7. rs1447295: And now here's one for the guys: this SNP has turned up in studies totaling tens of thousands of patients across multiple ethnic groups as connected to an increased risk for prostate cancer, the second deadliest cancer among men. Although on it's own the increased risk isn't that high (perhaps a doubling of risk even for those carrying two copies), there are now over 20 more SNPs that can be used together to help classify risk. We can hope that more aggressive screening of those deemed to be at higher genetic risk will help decrease prostate cancer deaths.

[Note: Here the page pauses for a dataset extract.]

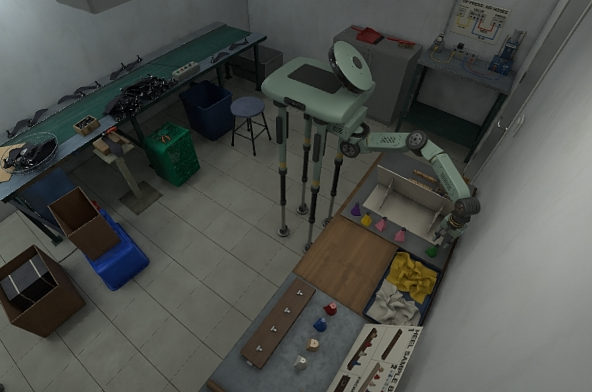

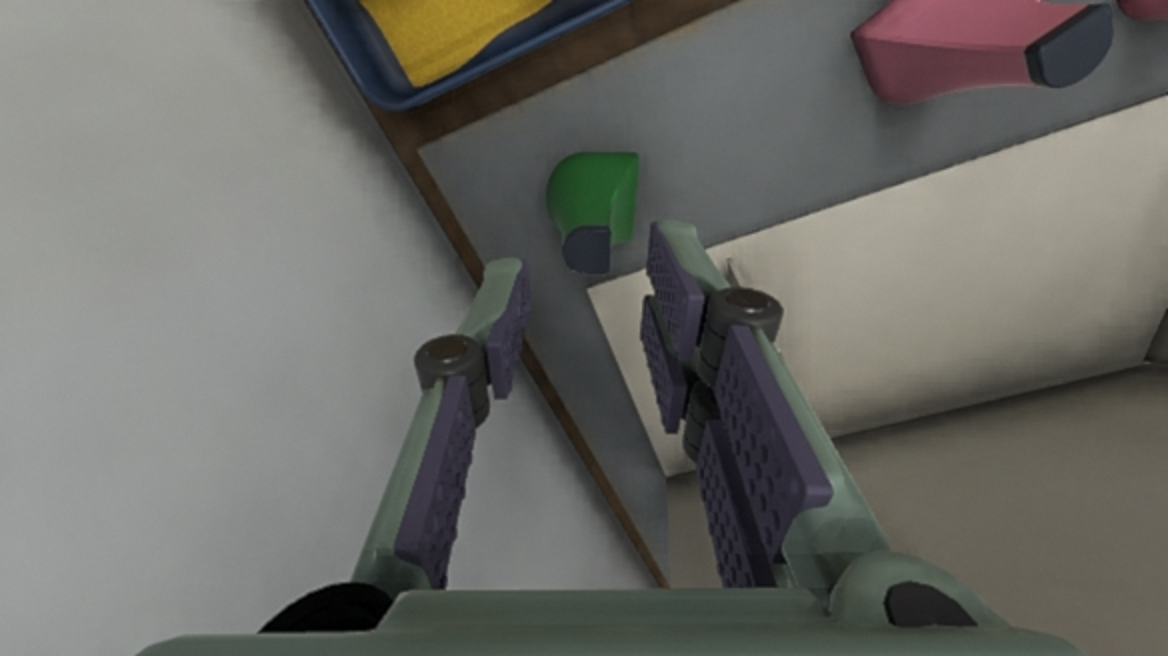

8. gs138, gs139, gs140: These three genosets (hence the 'gs' prefix) represent the rapid, intermediate, and slow metabolizers amongst you for the detoxifying enzyme NAT2. Debuting in 2009, the algorithms described in SNPedia using seven NAT2 SNPs allow the Promethease software to classify your NAT2 status and thus estimate just how fast you'll clear various toxins (or that hangover?) out of your system. Looking into the 2010 crystal ball: we foresee the use of lots more genosets to predict phenotypes (and ancestry) based on combinations of SNPs.

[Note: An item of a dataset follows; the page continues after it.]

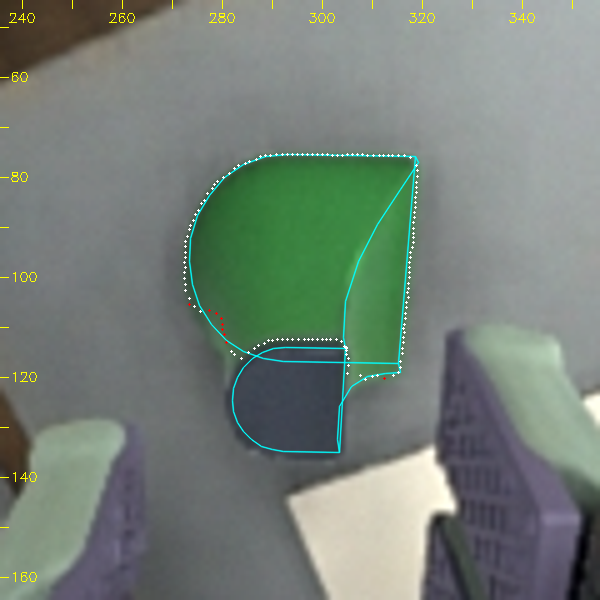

9. rs17646946 & rs11803731: Two SNPs, both on chromosome 1, yet 27 million bases apart; one is part of the trichohyalin gene, the other abuts a trichohyalin-like gene. One found by a genome-wide association scan by academic researchers, the other by a company harnessing the power of the internet , DNA chips, and customer interest in correlating their DNA with common traits - in this case, hair curliness. We applaud the use of people-power to help prove (and disprove) DNA associations, and in 2009 we began having SNPedia/Promethease users self-report their own associations for a variety of SNPS, regardless of which company they got their genome data from.

10. rs2395029: This SNP just keeps getting more associations every year! As the SNP predicting the presence of an HLA-B*5701 allele, it's been previously associated with a variety of conditions (like psoriasis, or as the FDA agreed last year, abacavir hypersensitivity). This year, it demands attention for the remarkable increase in risk (45 to 80 fold) for liver damage among patients taking the antibiotic flucloxacillin (aka floxacillin). While this SNP is quite rare, it's a good example of a more "deterministic" type of SNP that we can carry.

On that last note, the intersection of less expensive full genomic sequence with greater coverage of rare variations bodes well for all. Think well of all the researchers who make this possible - we thank you for your hard work, we encourage you to choose open access publications, and we look forward to all of your contributions in the coming year!